A former inmate who spent more than 20 years on Death Row in the US told yesterday of his plans for a new life – as husband of a young British barmaid.
Nick Yarris, 51, faced the electric chair after being framed in 1982 for the rape and murder of a woman in his native Pennsylvania.
He spent 8,057 days behind bars – much of it in solitary confinement – before DNA evidence finally cleared him and he was released in 2004.
SCROLL DOWN FOR VIDEO
Nick then wrote a book about his life on Death Row called Seven Days To Live which barmaid Jessica Stubley was given to read one day by her boss.
Pretty Jessica, 23, from Moulton, Lincs, was captivated by his harrowing story and sent him a message of support via Facebook.
She was astonished when Nick replied personally and told her he had moved to Britain where he was now divorced and living alone with his dogs.
The pair struck up an unlikely love – even though he had been on Death Row for EIGHT YEARS before she was even born.
They moved in together eight weeks after first meeting and three years on are now planning to wed.
Philadelphia-born Nick said: “When I was first set free I didn’t know where home was going to be, but now I know it’s where people love you and I’ve found that here.
“I couldn’t believe someone so lovely could risk having her own life blown apart to be in love with me.
“Her parents were worried and we had to go through a lot to be accepted but the support from her family since has been overwhelming.

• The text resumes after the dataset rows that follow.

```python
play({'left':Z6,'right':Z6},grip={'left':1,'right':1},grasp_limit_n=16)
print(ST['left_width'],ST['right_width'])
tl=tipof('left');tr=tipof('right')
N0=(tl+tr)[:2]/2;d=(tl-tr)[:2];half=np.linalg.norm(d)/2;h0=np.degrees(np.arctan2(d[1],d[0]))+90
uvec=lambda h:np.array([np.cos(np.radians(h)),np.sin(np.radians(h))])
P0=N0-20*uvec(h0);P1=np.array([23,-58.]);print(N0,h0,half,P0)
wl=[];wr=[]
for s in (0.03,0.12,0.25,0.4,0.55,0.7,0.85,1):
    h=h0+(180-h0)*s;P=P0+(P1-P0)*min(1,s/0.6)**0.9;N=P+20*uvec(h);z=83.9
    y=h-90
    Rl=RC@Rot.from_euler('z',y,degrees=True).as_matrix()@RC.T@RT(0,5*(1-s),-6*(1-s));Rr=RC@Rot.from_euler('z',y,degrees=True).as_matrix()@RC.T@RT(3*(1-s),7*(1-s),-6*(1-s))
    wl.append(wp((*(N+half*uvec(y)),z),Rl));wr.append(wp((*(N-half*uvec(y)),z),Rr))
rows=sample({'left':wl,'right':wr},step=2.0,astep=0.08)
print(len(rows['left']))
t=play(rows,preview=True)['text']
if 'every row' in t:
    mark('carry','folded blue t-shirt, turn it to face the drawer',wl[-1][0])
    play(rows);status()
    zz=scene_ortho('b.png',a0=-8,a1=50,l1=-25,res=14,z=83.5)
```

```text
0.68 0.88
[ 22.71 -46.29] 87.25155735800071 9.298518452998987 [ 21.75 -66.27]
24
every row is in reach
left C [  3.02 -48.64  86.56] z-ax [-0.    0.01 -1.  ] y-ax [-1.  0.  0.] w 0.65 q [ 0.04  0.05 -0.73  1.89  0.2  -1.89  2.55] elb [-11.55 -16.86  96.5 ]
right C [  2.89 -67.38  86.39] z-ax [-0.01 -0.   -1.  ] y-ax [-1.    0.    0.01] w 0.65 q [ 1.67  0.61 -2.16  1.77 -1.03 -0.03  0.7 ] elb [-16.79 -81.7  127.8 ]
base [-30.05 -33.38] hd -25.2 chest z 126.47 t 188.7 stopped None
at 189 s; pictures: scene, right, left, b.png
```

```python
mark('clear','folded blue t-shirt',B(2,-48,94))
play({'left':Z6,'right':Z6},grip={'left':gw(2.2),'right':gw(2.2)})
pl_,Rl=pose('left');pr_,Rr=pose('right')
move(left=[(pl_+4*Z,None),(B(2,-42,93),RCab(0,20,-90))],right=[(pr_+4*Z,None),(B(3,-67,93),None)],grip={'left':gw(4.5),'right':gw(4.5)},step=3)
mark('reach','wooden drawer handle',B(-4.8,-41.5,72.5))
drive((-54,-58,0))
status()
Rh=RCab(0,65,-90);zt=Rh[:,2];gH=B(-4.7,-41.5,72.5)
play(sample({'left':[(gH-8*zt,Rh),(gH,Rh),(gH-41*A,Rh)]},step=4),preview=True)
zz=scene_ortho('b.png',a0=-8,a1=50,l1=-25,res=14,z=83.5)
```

“It is three years now and in that time I have done nothing but try hard to show that I don’t deserve what happened to me.
“I inherited a hard work ethic from my dad and I now work six days a week doing deliveries.
“We have a humble home and money is tight, but I am happy in Lincolnshire.
“I feel safe here. It is not like America, there are no guns on the streets.”
Nick, now a delivery driver for B&Q, added: “I never put it out there what I have been through.
“But when something that big has happened you can’t hide from it, but neither can you be defined by.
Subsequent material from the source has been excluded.